As President Joe Biden prepares to announce his plans for some sort of taxpayer bailout for college debt holders — and Granite State Democrats continue to dodge questions on the topic — some voters are struggling to find the facts about the basic math and economics of this policy.

One reason is that prominent Democrats like former Bernie Sanders presidential campaign manager Nina Turner are distributing false claims about how taxpayer-funded debt forgiveness works.

So what are the facts? Here are some basics:

Forgiving College Debt Will Cost Taxpayers Hundreds of Billions of Dollars: 

According to a new analysis released Tuesday by the Penn Wharton Budget Model, a nonpartisan group at the University of Pennsylvania’s Wharton School, absorbing student loan debt could cost as much as $900 billion.

Penn Wharton estimated that a one-time forgiveness of $10,000 per borrower would cost about $300 billion if the policy is limited to individuals with incomes less than $125,000. That’s the proposal being floated by the White House and supported by Sen. Jeanne Shaheen.

If the income limits are lifted, that cost rises to $344 billion. And if Biden chose to follow the guidance from Sen. Elizabeth Warren and write off $50,000 per borrower, that taxpayer tab would jump to $980 billion.

The total outstanding federal college loan debt is around $1.7 trillion.


Student Debt Forgiveness Dollars Will Largely Go to Wealthiest Americans.

Penn Wharton also reports that “between 69 and 73 percent of any debt forgiven would accrue to households that are in the top 60 percent of income distribution in the U.S. Part of the reason is that fewer than four in ten Americans have a college degree. Another reason is that more affluent families are more likely to send their kids to college.

And a recent report from the University of Chicago’s Becker Friedman Institute for Economics shows that canceling student loan debt would send nearly $6 in relief to the top 20 percent income earners for everyone $1 that went to the bottom 20 percent.


The Debt Burden Will Be Back In Four Years.

According to the Committee for a Responsible Federal Budget (CRFB),  pouring hundreds of billions of tax dollars into the college borrowing debt fire won’t tamp down the flamers.

“We estimate that absent other reforms in federal financial aid, outstanding federal student loan debt would return to the current $1.6 trillion level relatively soon after cancellation,” the CRFB writes. “With conservative assumptions, we find debt would return to [current levels] four years after $10,000 per borrower was canceled.”

And as liberal U.S. Senator Patrick Leahy (D-Vt.) said on Fox News Tuesday night, colleges and universities can be expected to raise their prices in order to absorb the billions in new federal dollars pouring into the system.


Biden’s Plan to Unilaterally Pay Off Billions in Debt Is Almost Certainly Illegal

There is no “Presidential Student Debt Forgiveness” Act, and any legislation is unlikely to get 60 votes in the U.S. Senate (even a majority in the House is in question).

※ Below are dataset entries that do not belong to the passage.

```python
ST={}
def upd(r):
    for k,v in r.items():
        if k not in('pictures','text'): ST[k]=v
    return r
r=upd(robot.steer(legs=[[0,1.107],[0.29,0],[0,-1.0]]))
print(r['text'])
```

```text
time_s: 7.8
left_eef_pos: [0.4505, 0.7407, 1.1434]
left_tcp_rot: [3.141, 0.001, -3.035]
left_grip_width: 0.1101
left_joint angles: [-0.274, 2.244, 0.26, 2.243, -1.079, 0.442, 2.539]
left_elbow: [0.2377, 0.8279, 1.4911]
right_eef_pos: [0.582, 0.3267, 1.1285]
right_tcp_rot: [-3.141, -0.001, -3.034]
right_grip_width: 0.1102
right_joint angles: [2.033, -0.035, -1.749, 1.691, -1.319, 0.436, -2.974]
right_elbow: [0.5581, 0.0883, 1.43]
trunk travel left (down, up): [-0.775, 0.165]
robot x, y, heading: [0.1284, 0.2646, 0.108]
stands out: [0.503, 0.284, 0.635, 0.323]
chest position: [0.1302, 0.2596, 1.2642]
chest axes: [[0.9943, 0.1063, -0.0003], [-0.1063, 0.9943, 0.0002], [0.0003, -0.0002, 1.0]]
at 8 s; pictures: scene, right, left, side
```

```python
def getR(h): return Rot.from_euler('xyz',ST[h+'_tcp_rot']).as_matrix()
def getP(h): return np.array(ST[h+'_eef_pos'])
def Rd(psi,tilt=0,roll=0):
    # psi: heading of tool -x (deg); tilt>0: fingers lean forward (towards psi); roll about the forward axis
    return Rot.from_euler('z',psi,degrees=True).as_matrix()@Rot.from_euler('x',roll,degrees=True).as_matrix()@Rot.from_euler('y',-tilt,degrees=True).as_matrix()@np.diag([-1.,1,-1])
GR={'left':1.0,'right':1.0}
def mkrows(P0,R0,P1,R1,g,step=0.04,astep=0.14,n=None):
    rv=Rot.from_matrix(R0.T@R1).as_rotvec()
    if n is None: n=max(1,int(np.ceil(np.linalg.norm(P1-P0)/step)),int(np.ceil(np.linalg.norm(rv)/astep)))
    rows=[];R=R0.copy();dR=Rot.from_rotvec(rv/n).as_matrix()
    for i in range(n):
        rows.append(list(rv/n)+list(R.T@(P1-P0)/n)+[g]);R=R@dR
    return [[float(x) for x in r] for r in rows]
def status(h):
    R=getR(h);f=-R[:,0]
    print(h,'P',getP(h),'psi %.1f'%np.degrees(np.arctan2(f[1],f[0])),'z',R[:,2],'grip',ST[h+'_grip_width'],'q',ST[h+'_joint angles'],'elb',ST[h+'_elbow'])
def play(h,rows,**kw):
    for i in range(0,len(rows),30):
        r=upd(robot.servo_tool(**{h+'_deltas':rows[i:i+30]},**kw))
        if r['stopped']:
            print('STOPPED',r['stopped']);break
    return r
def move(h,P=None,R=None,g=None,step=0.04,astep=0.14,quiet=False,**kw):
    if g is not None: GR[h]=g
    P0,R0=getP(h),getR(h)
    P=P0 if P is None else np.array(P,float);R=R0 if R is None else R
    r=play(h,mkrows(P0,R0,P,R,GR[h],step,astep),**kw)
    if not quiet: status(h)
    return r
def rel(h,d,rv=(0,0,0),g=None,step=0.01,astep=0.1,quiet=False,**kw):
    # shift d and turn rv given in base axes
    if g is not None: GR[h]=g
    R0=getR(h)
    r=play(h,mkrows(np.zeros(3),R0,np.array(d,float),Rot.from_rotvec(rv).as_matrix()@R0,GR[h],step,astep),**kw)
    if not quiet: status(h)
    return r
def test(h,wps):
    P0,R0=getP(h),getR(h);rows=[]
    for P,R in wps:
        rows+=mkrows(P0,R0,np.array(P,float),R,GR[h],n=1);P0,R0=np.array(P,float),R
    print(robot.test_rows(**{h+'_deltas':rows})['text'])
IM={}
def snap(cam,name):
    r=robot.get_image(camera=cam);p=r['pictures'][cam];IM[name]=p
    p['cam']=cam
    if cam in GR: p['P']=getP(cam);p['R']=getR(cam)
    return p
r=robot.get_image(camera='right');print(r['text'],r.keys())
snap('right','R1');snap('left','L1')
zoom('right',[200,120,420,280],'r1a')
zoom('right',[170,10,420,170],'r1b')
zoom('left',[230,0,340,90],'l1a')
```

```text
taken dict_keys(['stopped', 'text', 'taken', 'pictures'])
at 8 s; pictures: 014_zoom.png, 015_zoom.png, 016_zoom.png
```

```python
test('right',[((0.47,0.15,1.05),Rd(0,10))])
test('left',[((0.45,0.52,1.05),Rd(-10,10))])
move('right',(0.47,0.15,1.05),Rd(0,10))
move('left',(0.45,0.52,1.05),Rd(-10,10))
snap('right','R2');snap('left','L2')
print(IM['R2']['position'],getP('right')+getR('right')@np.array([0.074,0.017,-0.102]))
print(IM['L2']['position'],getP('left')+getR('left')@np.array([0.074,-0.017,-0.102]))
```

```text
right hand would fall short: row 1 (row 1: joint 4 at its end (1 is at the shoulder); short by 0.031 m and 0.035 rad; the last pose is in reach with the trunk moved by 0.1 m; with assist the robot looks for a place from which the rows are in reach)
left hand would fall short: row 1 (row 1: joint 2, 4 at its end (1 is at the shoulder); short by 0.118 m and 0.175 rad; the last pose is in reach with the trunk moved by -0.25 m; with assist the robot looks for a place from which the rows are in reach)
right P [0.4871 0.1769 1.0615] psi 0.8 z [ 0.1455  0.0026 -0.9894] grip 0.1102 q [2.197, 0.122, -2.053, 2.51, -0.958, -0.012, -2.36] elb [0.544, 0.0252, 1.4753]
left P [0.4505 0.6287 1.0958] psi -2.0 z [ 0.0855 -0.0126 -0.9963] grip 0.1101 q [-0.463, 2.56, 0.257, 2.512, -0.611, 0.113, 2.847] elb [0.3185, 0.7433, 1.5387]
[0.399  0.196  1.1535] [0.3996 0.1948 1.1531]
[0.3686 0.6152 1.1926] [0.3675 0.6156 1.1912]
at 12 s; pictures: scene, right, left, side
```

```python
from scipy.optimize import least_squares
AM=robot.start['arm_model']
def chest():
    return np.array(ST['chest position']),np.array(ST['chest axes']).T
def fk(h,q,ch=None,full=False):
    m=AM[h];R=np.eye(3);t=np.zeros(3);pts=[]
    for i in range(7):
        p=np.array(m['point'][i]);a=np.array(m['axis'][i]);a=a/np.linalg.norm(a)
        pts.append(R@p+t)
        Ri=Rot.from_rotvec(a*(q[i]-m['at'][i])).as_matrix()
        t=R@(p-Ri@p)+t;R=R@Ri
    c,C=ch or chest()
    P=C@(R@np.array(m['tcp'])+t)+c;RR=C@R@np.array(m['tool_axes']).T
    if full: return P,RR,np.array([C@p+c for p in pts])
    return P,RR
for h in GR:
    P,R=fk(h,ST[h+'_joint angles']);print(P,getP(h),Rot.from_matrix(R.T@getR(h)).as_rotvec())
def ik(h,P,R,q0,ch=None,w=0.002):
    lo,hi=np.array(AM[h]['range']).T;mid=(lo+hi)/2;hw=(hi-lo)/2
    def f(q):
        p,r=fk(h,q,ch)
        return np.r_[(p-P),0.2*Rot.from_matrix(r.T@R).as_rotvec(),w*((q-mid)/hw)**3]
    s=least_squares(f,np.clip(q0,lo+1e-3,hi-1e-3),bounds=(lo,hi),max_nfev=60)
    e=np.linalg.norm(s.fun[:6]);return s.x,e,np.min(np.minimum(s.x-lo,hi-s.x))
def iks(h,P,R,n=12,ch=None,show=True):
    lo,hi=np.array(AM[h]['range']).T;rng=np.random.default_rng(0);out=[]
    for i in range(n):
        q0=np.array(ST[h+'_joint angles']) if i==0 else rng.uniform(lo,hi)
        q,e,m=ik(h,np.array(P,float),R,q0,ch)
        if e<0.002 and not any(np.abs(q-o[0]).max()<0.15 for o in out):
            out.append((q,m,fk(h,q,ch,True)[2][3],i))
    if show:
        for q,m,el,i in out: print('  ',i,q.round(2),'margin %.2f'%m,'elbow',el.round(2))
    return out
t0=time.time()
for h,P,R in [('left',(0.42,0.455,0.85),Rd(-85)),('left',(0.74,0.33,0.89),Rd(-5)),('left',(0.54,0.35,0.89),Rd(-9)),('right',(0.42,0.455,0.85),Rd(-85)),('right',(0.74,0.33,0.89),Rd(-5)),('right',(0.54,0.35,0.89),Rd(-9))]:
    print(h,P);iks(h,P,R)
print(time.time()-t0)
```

So where did Biden get the authority for a presidential college loan pardon?

According to most knowledgeable sources, he doesn’t have it. “People think that the President of the United States has the power for debt forgiveness,” Speaker of the House Nancy Pelosi said last year. “He does not. He can postpone, he can delay, but he does not have that power.” Pelosi argued that student loan forgiveness can only be accomplished through “an act of Congress.”

The federal Department of Education explored the question and it also found that the executive branch lacks the power to absorb these debts from borrowers.

If President Biden declared a one-time debt wipeout, it will almost certainly be blocked by courts. That leads many observers to suggest this is a political stunt ahead of the midterms, not an education policy.


Yes, There Really Is a Plan to Let Borrowers Who Are In Default Borrow More Federal Dollars.

It’s called the “Fresh Start” initiative, and it would give about 7.5 million people who took out loans but haven’t been making their payments to have another year, after the COVID “emergency” ends, to work out some payment arrangement without any payments or penalties due. Their credit record would be scrubbed and, as the Washington Post reports: “Defaulted borrowers also will regain access to federal student aid. The department typically bars such borrowers from taking out new student loans, but the administration is easing the restriction to help people complete their education.”

“If these individuals were unable to pay back their loans the first time they borrowed, how will giving them access to more debt help?,” said Rep. Virginia Foxx (N.C.), the top Republican on the House Education Committee. “This is a terrible gamble — one for which taxpayers will end up paying the price.”